4. The method of claim 1, wherein the step of using variable compression includes applying a compressive force against the cylindrical roll of filter media material while the layer of filter media material is being wound into the cylindrical roll.

5. The method of claim 4, wherein the step of applying the compressive force includes applying a compressive force with a compression roller arranged adjacent to the cylindrical roll.

6. The method of claim 5, wherein the step of applying the compressive force with a compression roller includes compressing a portion of the cylindrical roll of filter media material between an outer diameter of the compression roller and an outer diameter of a winding element upon which the layer of filter media material is being wound.

7. The method of claim 5, wherein the step of applying the compressive force with a compression roller includes varying the compressive force.

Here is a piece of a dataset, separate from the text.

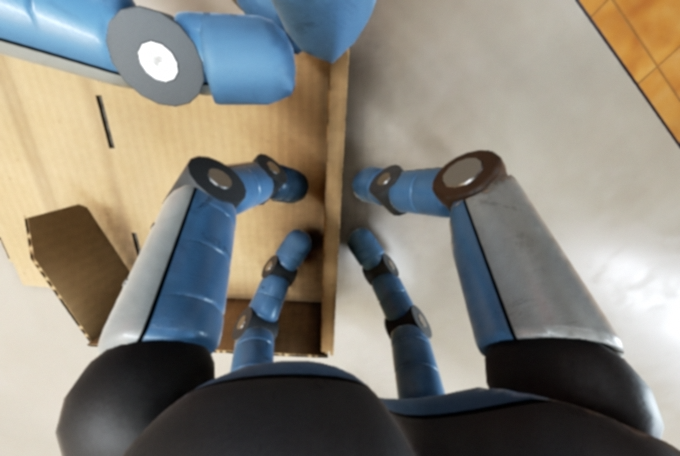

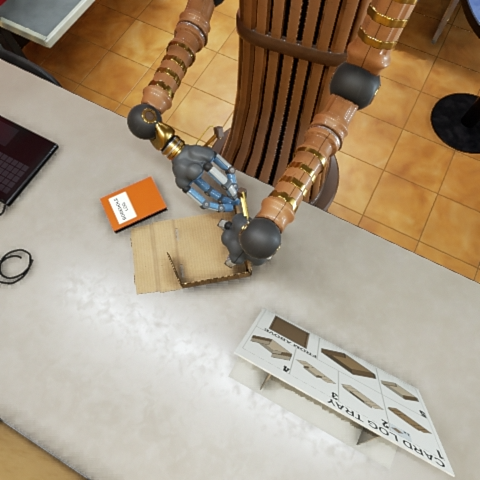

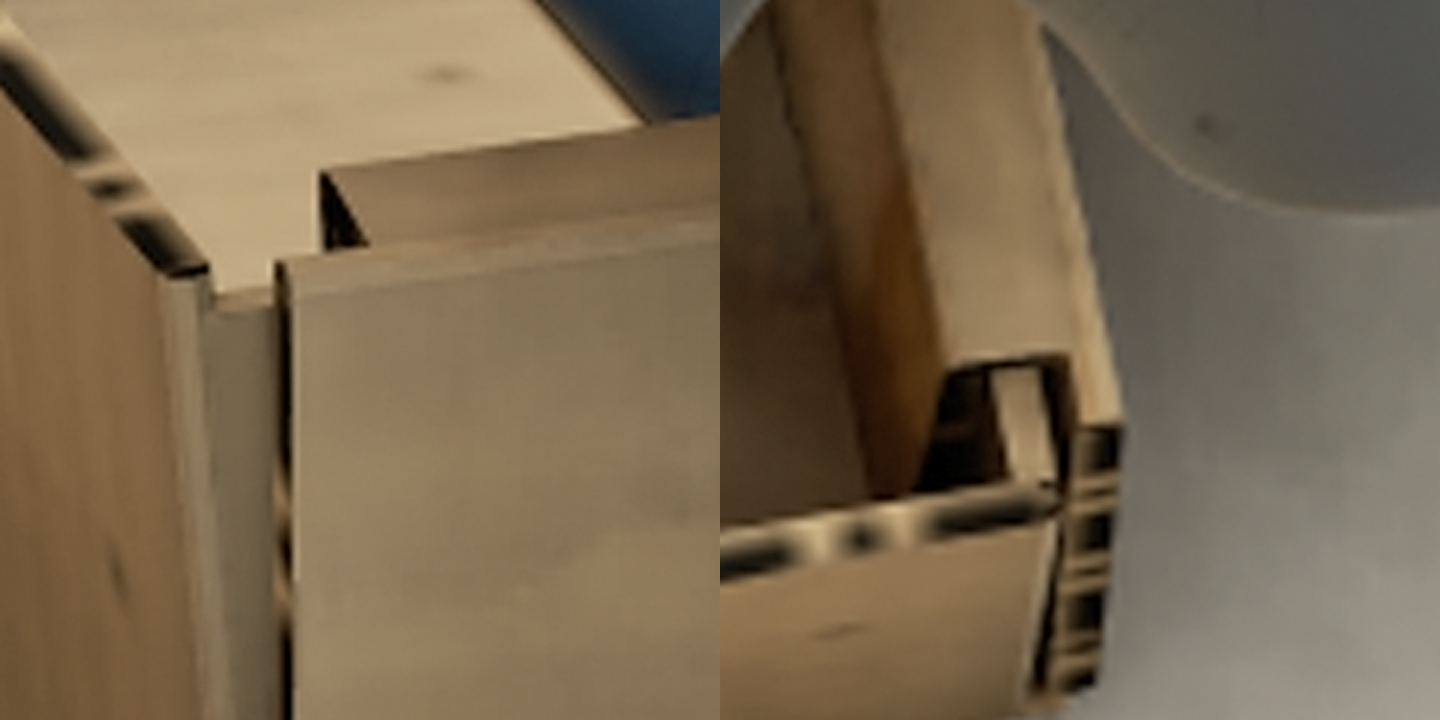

8. The method of claim 7, wherein the step of varying the compressive force includes moving the compression roller toward or away from the cylindrical roll.

9. The method of claim 9, wherein the step of moving the compression roller toward or away from the cylindrical roll includes changing a distance between a rotational axis of the compression roller and a rotational axis of a winding element upon which the layer of filter media material is being wound.

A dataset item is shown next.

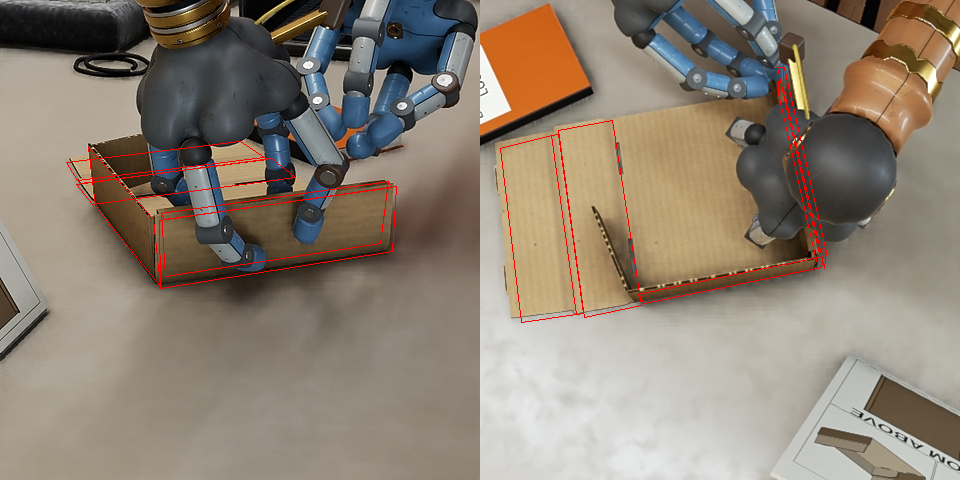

10. The method of claim 9, wherein the step of changing the distance includes using a motor to change the distance.

11. The method of claim 9, wherein the step of changing the distance includes using a linear actuator to change the distance.

12. The method of claim 1, wherein the step of using variable compression against the layer of filter media material as it is being wound into the cylindrical roll based on at least one of a current diameter of the media roll and the media material includes monitoring a current state of the cylindrical roll of filter media using one or more sensors and communicating information pertaining of the current state to a controller.

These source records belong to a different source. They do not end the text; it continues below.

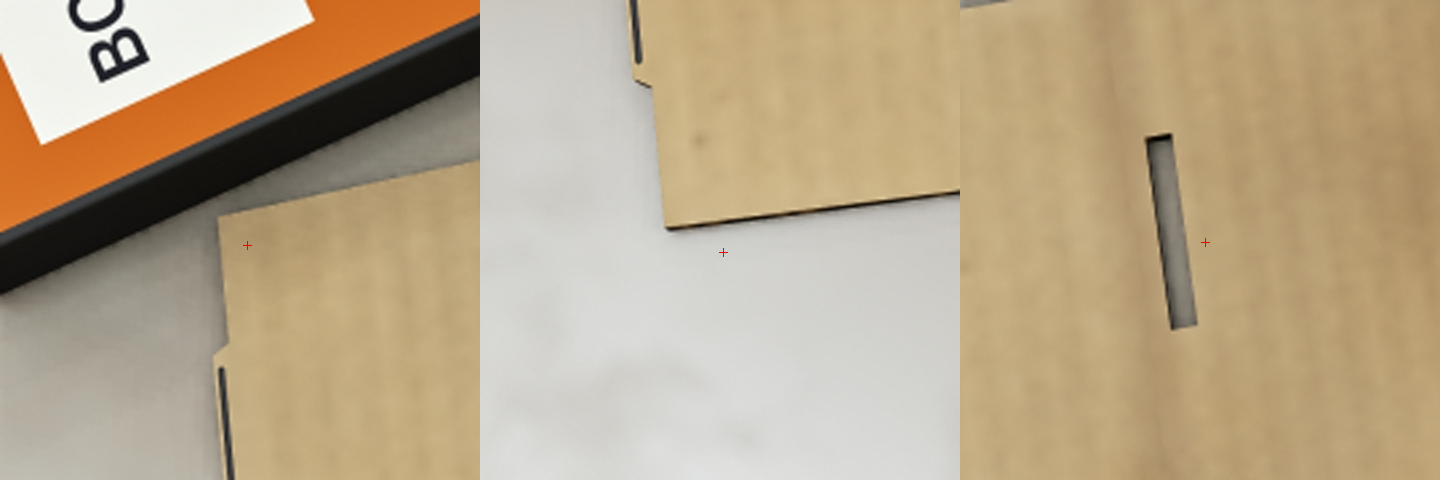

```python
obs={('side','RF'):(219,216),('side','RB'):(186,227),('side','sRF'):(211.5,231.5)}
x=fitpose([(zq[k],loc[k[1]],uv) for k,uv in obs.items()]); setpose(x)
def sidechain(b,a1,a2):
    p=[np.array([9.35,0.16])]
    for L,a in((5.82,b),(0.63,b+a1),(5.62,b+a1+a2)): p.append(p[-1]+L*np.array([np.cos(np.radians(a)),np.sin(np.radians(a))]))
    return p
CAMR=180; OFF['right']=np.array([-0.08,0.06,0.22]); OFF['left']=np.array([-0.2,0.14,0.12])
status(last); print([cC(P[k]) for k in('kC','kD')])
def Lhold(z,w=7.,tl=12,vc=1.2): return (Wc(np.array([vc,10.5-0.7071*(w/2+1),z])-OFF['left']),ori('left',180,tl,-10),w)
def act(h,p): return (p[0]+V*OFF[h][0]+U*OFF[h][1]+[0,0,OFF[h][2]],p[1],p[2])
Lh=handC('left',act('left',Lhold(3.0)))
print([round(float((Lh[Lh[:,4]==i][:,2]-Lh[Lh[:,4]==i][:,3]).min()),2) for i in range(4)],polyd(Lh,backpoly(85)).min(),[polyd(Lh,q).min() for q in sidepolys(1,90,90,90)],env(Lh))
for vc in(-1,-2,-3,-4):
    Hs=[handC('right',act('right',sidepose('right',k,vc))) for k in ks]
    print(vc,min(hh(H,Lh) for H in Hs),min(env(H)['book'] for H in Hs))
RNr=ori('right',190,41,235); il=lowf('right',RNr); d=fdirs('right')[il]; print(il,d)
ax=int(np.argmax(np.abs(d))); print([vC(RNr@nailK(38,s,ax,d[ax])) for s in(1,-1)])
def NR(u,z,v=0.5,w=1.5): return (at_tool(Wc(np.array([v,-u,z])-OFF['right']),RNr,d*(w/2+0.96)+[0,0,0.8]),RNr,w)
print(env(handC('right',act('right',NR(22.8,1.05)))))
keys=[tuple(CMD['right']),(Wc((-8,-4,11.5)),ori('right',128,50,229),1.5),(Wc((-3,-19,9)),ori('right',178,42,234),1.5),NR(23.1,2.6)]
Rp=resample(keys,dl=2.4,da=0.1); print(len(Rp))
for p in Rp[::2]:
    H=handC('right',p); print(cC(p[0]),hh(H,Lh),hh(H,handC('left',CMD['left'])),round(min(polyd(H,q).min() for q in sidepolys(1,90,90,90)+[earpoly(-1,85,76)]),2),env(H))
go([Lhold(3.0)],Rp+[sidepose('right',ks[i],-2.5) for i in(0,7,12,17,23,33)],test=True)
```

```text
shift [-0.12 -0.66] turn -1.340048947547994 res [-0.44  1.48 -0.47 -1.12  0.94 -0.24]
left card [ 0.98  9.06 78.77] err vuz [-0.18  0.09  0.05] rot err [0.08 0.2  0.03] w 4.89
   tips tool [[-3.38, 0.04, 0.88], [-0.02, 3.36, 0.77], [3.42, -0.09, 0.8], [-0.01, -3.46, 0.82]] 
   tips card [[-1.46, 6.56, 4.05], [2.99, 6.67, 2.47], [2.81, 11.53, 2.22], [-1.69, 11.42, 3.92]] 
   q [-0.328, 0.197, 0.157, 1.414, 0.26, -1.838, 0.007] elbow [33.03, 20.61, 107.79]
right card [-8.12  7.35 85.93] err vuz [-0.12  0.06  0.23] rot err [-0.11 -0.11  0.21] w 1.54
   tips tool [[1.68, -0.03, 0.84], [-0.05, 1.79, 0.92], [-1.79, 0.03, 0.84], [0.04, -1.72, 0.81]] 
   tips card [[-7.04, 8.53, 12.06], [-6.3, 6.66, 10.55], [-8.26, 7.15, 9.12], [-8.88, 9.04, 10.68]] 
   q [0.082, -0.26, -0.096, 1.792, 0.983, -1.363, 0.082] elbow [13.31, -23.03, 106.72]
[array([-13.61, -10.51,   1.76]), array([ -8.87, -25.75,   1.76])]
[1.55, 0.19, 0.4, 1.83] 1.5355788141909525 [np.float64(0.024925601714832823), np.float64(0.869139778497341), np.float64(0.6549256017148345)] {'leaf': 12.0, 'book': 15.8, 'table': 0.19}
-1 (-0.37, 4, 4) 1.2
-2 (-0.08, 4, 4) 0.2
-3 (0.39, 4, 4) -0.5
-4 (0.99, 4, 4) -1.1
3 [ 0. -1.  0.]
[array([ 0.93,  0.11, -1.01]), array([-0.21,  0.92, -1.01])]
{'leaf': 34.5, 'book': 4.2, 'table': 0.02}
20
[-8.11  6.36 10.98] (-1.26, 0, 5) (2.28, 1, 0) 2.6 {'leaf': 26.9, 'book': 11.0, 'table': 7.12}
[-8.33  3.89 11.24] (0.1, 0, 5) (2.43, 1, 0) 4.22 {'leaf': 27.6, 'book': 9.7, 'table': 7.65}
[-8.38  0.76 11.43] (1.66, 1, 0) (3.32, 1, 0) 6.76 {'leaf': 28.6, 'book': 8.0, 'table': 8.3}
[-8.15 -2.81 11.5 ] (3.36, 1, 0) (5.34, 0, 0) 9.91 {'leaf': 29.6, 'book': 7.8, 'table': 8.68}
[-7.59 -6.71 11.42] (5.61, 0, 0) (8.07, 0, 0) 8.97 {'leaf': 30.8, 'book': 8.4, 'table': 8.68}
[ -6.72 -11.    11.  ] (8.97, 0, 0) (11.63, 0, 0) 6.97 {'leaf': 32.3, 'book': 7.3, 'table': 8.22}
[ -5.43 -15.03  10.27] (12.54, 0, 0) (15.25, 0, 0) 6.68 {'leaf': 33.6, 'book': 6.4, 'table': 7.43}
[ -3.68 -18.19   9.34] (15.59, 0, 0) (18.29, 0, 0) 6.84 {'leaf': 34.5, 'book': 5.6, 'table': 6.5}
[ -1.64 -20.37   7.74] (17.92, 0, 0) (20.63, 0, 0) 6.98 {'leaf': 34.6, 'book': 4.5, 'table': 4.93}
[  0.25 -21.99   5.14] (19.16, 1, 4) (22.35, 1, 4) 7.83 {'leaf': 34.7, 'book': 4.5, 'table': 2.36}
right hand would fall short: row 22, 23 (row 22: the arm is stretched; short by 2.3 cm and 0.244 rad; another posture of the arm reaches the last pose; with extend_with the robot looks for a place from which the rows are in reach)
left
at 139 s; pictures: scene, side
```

13. The method of claim 12, further comprising a step of varying a compressive force by sending an instruction from the controller to an actuation arrangement.

14. An apparatus for manufacturing a depth-type filter cartridge, the apparatus comprising:

media feed rolls for feeding a layer of filter media material from a roll of filter media;

one or more heating elements for heating the layer of filter media material;

a winding element for winding the layer of filter media material into a cylindrical roll; and

a compression arrangement for applying a variable compressive force against a portion of the cylindrical roll as it is being wound about the winding element.

15. The apparatus of claim 14, further comprising a pair of pinch rollers positioned upstream from the winding element relative to a direction of movement of the layer of filter media material.

16. The apparatus of claim 14, wherein the one or more heating elements are infrared lamps.

17. The apparatus of claim 16, wherein the compression arrangement includes a compression roller.

18. The apparatus of claim 16, wherein the compression roller is movable towards and away from the cylindrical roll using an actuation arrangement.

19. The apparatus of claim 18, wherein the actuation arrangement comprises a motor and a rack and pinion.

20. The apparatus of claim 19, wherein the pinion is connected to an output shaft of the motor and the rack is formed on an actuating arm carrying the compression roller.

21. The apparatus of claim 18, wherein the actuation arrangement comprises a linear actuator.

22. The apparatus of claim 14, further comprising a cooling device positioned downstream from the winding element relative to a direction of movement of the layer of filter media material for cooling the cylindrical roll.

23. A depth-type filter element, comprising:

a roll of gradient density filter media, the roll of gradient density filter media being subjected to a variable compressive force to vary a density and porosity of the filter media relative to a radial direction;

an open end cap at one end of the roll; and

a closed end at another end of the roll.

24. The depth-type filter element of claim 23, further comprising a core.

25. The depth-type filter element of claim 23, wherein the filter element is coreless.